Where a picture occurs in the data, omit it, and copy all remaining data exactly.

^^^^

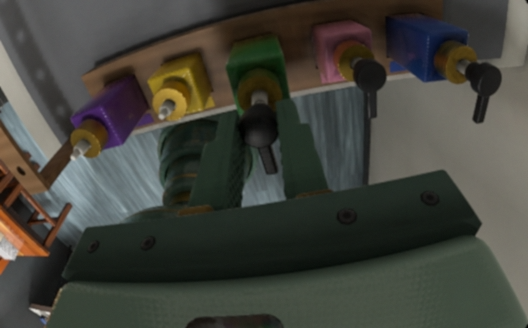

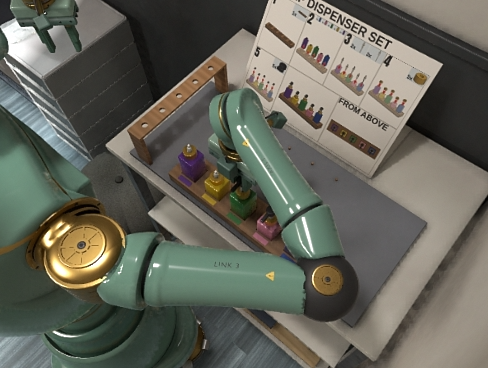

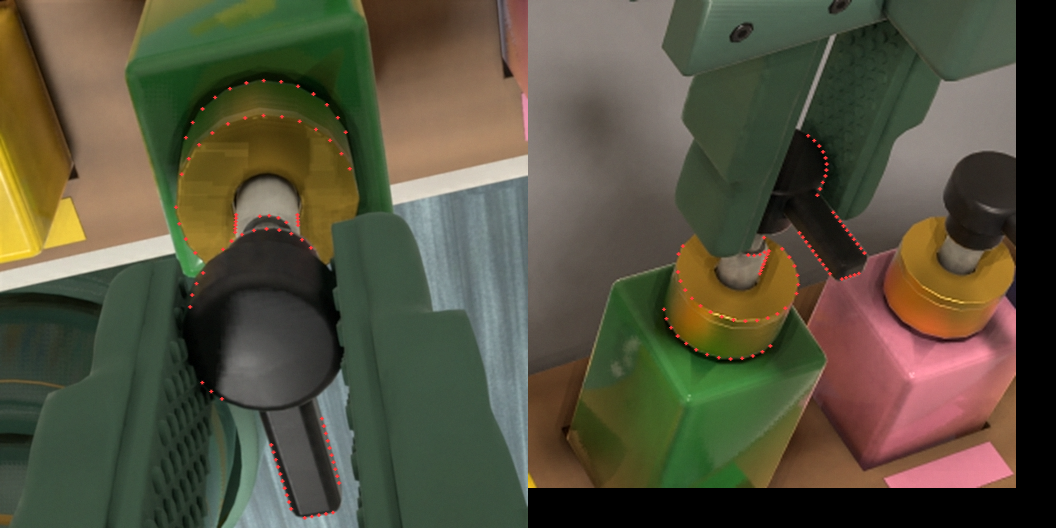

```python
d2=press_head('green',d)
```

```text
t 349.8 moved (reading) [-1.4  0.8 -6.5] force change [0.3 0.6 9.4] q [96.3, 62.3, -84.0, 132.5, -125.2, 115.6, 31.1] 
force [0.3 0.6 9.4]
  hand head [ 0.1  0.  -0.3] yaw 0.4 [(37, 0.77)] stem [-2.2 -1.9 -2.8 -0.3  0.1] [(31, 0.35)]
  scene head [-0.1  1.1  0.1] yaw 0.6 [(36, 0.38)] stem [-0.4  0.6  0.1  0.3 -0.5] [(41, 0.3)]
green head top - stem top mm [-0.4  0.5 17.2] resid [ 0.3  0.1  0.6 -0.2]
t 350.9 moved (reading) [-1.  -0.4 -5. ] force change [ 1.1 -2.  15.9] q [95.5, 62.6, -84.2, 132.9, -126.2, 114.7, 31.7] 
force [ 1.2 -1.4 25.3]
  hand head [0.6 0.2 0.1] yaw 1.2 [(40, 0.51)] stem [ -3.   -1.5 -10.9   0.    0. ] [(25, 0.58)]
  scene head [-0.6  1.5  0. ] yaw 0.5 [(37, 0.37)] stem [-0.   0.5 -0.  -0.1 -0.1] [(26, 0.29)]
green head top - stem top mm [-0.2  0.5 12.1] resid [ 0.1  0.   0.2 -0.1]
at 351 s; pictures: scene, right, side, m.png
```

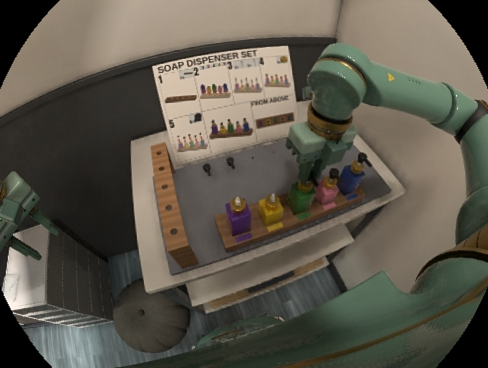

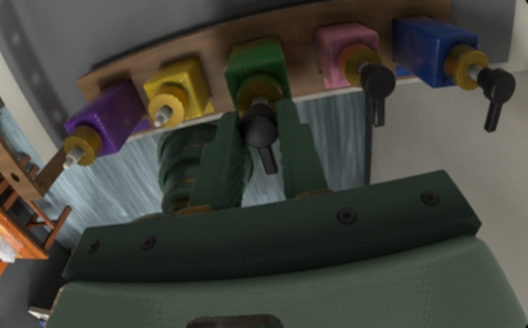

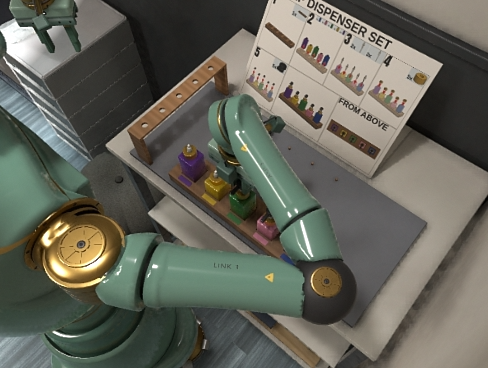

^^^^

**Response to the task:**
```python
d2=press_head('green',d)
```

```text
t 349.8 moved (reading) [-1.4  0.8 -6.5] force change [0.3 0.6 9.4] q [96.3, 62.3, -84.0, 132.5, -125.2, 115.6, 31.1] 
force [0.3 0.6 9.4]
  hand head [ 0.1  0.  -0.3] yaw 0.4 [(37, 0.77)] stem [-2.2 -1.9 -2.8 -0.3  0.1] [(31, 0.35)]
  scene head [-0.1  1.1  0.1] yaw 0.6 [(36, 0.38)] stem [-0.4  0.6  0.1  0.3 -0.5] [(41, 0.3)]
green head top - stem top mm [-0.4  0.5 17.2] resid [ 0.3  0.1  0.6 -0.2]
t 350.9 moved (reading) [-1.  -0.4 -5. ] force change [ 1.1 -2.  15.9] q [95.5, 62.6, -84.2, 132.9, -126.2, 114.7, 31.7] 
force [ 1.2 -1.4 25.3]
  hand head [0.6 0.2 0.1] yaw 1.2 [(40, 0.51)] stem [ -3.   -1.5 -10.9   0.    0. ] [(25, 0.58)]
  scene head [-0.6  1.5  0. ] yaw 0.5 [(37, 0.37)] stem [-0.   0.5 -0.  -0.1 -0.1] [(26, 0.29)]
green head top - stem top mm [-0.2  0.5 12.1] resid [ 0.1  0.   0.2 -0.1]
at 351 s; pictures: scene, right, side, m.png
```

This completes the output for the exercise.